Face à une hausse explosive des prix et des risques d'approvisionnement, le chef de l'État a demandé à son équipe gouvernementale une "totale mobilisation" sur le prix et l'approvisionnement, selon le compte-rendu de la porte-parole de l'exécutif, Maud Bregeon.
Le gouvernement surveille de près la situation des carburants. Dans le compte-rendu du Conseil des ministres de ce mercredi 16 septembre, le président de la République, Emmanuel Macron, a demandé aux ministres une "totale mobilisation" sur l'approvisionnement et les prix.
"L'objectif, c'est vraiment dans les jours et dans les semaines qui viennent pour le président de la République de sécuriser ces approvisionnements, sécuriser les volumes", auprès d'autres pays notamment, a dit Maud Bregeon devant la presse.
Un calendrier encore flou pour de nouveaux "dispositifs"
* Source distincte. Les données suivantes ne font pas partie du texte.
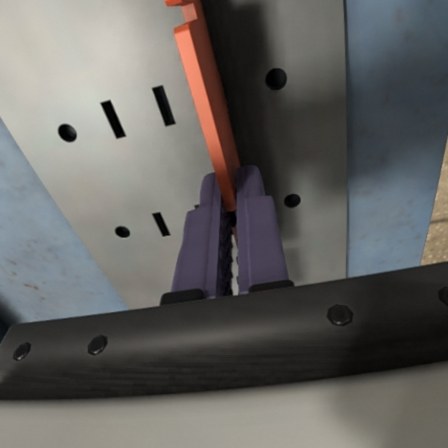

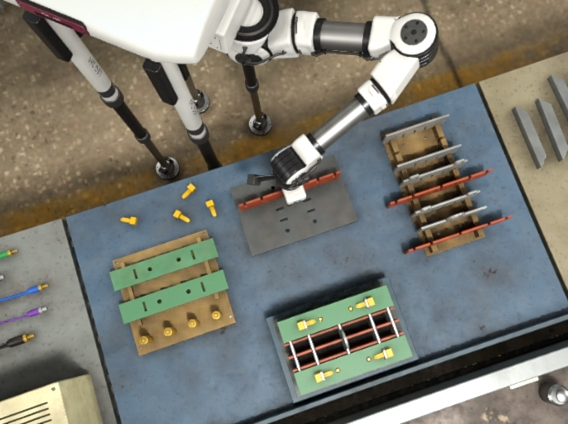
Elle a aussi évoqué un travail "sur une possibilité d'avoir davantage de flexibilité dans la réglementation à l'échelle européenne" notamment pour "assouplir un petit peu le système" concernant les raffineries. Le but étant de "tirer autant que possible les prix à la baisse ou tout du moins de maîtriser leur hausse", a-t-elle dit.
Environ 10% des stations-services ont une difficulté d'approvisionnement sur "au moins un carburant", dont l'"immense majorité" appartiennent au réseau TotalEnergies, selon Maud Bregeon.
"Je veux encore rassurer sur les chaînes logistiques qui n'ont pas de difficultés anormales par rapport à ce qu'elles sont d'habitude, et en revanche mobilisation particulièrement accrue sur l'approvisionnement à l'échelle internationale", a-t-elle dit.
La flambée des prix des carburants a provoqué des appels à manifester évoquant le mouvement des Gilets jaunes, ainsi que le blocage de dépôts pétroliers par des pêcheurs en Méditerranée.
Interrogée sur cette colère, Maud Bregeon a répondu que le gouvernement ne ferme "pas la porte à de nouveaux dispositifs parce que cette situation devient de plus en plus difficile, et particulièrement depuis quelques semaines". Elle a toutefois refusé de donner un "calendrier" concernant ces nouvelles mesures potentielles, affirmant que le gouvernement étudiait la question "avec la plus grande attention".